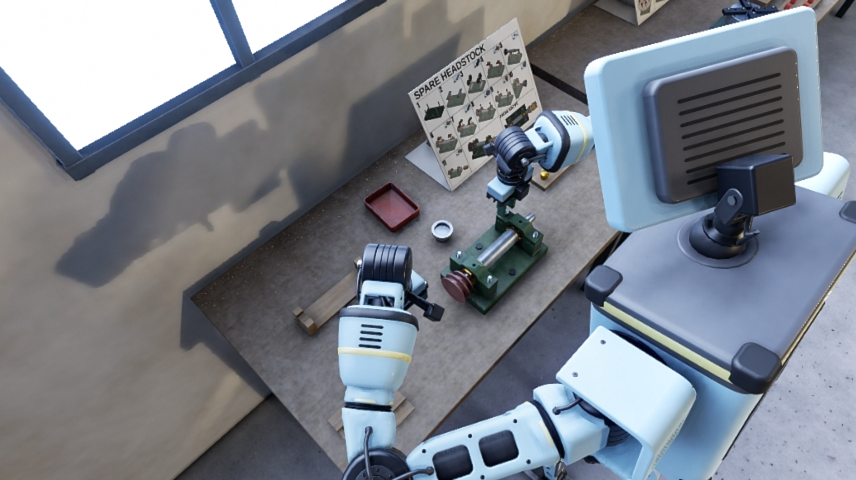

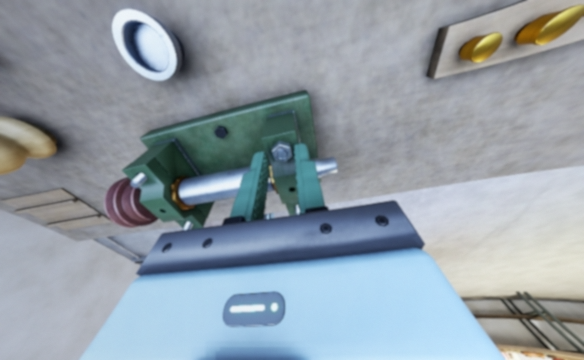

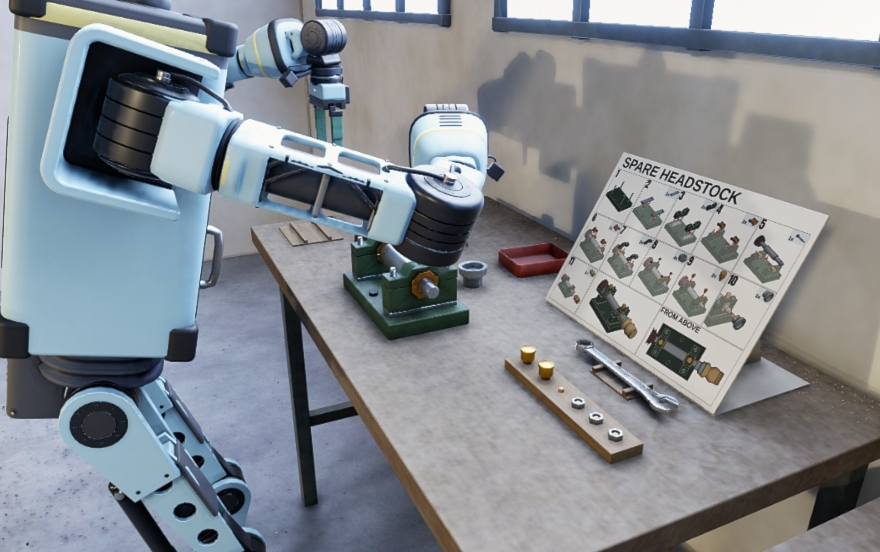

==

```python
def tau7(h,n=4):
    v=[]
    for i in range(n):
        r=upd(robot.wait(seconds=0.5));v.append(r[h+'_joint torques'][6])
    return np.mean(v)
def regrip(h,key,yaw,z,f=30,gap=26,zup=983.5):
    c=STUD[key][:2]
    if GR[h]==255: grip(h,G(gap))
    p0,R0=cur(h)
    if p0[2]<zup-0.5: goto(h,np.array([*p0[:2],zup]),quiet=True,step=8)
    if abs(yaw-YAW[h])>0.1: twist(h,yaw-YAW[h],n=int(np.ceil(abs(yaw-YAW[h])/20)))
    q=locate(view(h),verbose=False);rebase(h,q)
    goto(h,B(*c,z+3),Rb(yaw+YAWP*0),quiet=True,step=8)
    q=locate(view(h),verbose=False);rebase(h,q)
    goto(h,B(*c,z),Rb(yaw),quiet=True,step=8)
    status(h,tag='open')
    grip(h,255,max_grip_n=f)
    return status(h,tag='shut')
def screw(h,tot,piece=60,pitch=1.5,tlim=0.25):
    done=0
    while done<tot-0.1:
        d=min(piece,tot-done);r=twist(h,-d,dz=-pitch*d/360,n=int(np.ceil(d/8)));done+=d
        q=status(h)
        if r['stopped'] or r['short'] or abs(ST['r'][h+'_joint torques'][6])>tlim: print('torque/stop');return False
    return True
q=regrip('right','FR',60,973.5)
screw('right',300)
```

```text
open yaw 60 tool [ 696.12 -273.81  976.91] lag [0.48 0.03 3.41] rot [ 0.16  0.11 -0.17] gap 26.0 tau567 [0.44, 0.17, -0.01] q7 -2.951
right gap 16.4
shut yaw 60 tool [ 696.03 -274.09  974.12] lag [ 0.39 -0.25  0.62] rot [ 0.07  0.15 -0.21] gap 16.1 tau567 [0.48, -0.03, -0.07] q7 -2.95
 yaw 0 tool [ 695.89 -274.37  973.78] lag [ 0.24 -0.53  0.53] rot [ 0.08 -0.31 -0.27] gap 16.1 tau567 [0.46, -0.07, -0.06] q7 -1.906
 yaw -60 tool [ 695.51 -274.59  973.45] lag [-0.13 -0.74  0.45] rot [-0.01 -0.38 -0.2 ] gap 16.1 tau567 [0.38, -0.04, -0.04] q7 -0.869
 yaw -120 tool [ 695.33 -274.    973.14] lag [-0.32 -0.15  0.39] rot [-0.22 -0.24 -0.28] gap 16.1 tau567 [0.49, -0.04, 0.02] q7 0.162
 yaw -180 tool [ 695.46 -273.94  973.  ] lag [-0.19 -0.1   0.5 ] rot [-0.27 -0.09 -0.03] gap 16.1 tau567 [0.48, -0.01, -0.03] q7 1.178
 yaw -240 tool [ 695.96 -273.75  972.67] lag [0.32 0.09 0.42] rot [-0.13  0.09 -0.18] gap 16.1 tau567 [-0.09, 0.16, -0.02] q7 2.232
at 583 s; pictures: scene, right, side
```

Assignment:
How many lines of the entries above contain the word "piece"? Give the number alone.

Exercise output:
2